Кипа бумаг, пожелтевших и новехоньких, дорогой и дешевой фактуры, исписанных пером и карандашом, заполнила доску. Через несколько минут Роман Кириллович, засевший за них, уже не замечал, где находится. Не заметил он и вошедшего безусого послушника с бадейкой, что вскоре зашел наполнить рукомойник. Впрочем, по виду Роман Кирилловича как-то ощущалось, что не заметить вошедшего человека он может лишь там, где сам себе позволяет ощутить полную безопасность.
Из хаоса на столе потихоньку возникал порядок. Бумаги распределились полудюжиною неравных кип. Сабуров перекладывал, изучив, то одну, то другую, словно раскладывал сложный пасьянс.
Некоторые листы он откладывал, еле пробежав глазами по строчкам, к иным возвращался по нескольку раз.
«С поверхностными большею частью сведениями, воспламеняемыми искусно написанными речами и мелкими сочинениями корифеев революционной партии, не понимая, что такое конституция, часто не смысля, как привести собственные дела в порядок, и состоя большей частью в низших чинах, мнят они управлять государством.
Кажется, что наиболее должно быть обращено внимание на следующих людей:
1) Николая Тургенева
2) Федора Глинку
3) фон-дер Бриггена
4) всех Муравьевых, недовольных неудачею по службе и жадных выдвигаться
5) Фон-Визина и Граббе
6) Михайло Орлова
7) Бурцова».
Роман Кириллович самым неприятным образом скрипнул зубами. Ведь два с половиною года записка пролежала под сукном! Просто пролежала — и все, никто и не подумал ходу давать. А ведь каких трудов стоило добраться до этих бумаг, сколько времени ушло зряшно! Предатели они там все или идиоты? Верней всего — идиоты-предатели.
А это еще что такое?
«Ах, где те острова,
Где растет трын-трава
Братцы!
Где читают Pucelle
И летят под постель
Святцы.
Где Сперанский попов
Обдаёт, как клопов
Варом.
Где Измайлов-чудак
Ходит в каждый кабак
Даром».
Напротив фамилии «Измайлов» рвущий бумагу карандаш Романа Кирилловича начертал: «Который?» Дальше шло еще несколько листочков со стихотворениями, но глядеть их Сабуров не стал, сочтя за безделицу.
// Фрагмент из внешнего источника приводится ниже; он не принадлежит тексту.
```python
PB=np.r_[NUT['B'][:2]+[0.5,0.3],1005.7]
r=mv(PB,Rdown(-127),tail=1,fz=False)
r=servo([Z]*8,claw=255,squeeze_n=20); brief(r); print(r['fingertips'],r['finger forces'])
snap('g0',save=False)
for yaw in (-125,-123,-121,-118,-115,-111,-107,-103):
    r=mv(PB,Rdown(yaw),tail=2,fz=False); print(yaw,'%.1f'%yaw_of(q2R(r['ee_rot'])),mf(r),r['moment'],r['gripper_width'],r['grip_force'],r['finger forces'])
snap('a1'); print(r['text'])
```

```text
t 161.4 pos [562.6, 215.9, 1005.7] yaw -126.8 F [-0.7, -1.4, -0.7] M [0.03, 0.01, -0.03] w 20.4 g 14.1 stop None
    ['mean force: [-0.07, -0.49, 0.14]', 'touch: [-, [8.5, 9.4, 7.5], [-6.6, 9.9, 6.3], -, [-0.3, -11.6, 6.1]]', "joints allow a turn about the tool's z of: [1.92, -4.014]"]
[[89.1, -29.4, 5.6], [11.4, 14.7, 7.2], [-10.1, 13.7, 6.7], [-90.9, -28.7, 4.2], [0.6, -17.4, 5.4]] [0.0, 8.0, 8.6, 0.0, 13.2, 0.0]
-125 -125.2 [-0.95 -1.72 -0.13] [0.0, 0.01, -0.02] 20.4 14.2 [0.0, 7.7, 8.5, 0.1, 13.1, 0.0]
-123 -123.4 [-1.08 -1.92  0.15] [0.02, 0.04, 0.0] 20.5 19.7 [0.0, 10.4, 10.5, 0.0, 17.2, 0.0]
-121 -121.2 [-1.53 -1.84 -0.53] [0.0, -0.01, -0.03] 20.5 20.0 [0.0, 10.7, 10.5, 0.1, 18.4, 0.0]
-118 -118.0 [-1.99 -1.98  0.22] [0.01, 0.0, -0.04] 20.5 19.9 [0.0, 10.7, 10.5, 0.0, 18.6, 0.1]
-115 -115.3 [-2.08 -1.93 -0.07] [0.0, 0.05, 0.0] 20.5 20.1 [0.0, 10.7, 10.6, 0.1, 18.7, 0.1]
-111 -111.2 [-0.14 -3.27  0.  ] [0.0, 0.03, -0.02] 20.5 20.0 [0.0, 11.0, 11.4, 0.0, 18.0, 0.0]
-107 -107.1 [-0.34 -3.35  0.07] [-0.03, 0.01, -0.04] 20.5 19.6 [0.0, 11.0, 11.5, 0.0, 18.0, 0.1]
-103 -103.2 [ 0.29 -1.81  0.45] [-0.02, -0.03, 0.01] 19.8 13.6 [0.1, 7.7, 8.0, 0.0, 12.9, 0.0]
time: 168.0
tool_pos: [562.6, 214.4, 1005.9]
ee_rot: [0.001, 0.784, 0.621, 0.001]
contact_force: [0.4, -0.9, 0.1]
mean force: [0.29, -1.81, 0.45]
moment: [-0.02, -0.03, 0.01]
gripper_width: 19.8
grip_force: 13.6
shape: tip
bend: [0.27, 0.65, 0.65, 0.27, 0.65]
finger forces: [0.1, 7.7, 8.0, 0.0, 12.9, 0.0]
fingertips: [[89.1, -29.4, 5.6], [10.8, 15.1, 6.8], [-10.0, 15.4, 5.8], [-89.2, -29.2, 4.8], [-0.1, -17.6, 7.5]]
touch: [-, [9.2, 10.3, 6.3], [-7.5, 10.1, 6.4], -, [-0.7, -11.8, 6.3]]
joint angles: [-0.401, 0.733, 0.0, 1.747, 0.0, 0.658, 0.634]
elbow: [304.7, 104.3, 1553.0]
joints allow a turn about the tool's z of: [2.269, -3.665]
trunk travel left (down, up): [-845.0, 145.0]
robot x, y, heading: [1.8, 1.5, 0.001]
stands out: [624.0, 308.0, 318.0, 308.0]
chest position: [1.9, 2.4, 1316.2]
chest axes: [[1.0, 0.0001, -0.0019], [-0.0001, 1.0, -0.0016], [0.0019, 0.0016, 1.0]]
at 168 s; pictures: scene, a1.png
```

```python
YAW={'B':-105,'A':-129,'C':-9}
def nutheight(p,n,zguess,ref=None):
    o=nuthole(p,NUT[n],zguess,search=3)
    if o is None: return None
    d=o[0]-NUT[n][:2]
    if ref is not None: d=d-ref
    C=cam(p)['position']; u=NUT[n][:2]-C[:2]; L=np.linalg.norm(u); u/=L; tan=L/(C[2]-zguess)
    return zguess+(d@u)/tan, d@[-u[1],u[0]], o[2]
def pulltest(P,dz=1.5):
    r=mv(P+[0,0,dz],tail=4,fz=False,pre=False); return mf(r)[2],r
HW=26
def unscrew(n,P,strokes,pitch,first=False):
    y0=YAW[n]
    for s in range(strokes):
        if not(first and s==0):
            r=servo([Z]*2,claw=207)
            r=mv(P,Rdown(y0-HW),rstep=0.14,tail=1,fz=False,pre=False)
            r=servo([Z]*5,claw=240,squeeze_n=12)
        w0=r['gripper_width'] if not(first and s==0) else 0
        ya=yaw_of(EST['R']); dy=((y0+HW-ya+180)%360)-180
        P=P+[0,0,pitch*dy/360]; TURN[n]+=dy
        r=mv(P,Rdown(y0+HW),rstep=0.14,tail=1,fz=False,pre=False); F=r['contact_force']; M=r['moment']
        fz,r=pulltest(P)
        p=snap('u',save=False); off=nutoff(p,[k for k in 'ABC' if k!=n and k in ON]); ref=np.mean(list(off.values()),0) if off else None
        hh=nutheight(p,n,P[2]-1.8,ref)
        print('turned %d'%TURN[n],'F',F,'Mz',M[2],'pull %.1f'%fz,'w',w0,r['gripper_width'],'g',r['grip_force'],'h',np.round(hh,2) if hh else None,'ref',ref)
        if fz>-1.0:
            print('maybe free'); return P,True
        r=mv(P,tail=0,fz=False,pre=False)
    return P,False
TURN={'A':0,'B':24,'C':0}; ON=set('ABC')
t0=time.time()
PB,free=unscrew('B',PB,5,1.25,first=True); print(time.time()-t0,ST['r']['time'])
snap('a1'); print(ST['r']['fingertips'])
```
Имен в оных больше не было, разве что Бонапарт-покойник промелькнул, но уж это, так сказать, аллегория. Поленился Платон, мог бы не совать лишней дряни.
А вот здесь Платон молодцом: по Пестелю все собрал в одну папку. Верно, думает, что диктатор и есть Пестель. Так ли оно, дьявол их всех разберет, да только сей мерзавец — особого калибра даже в сих рядах.
«У себя в Вятском пехотном подвергает солдат жестокому обращению, есть смертные случаи под наказаньями. После каждой смерти либо увечья видом и речами изображает сострадание, говоря, что-де злобствует не по своей воле, но исключительно ради повиновения Государю Александру Павловичу. Слова в точности: „мне, ребяты, так же больно вас калечить, как вам терпеть, да царь-отец иначе и меня не помилует“».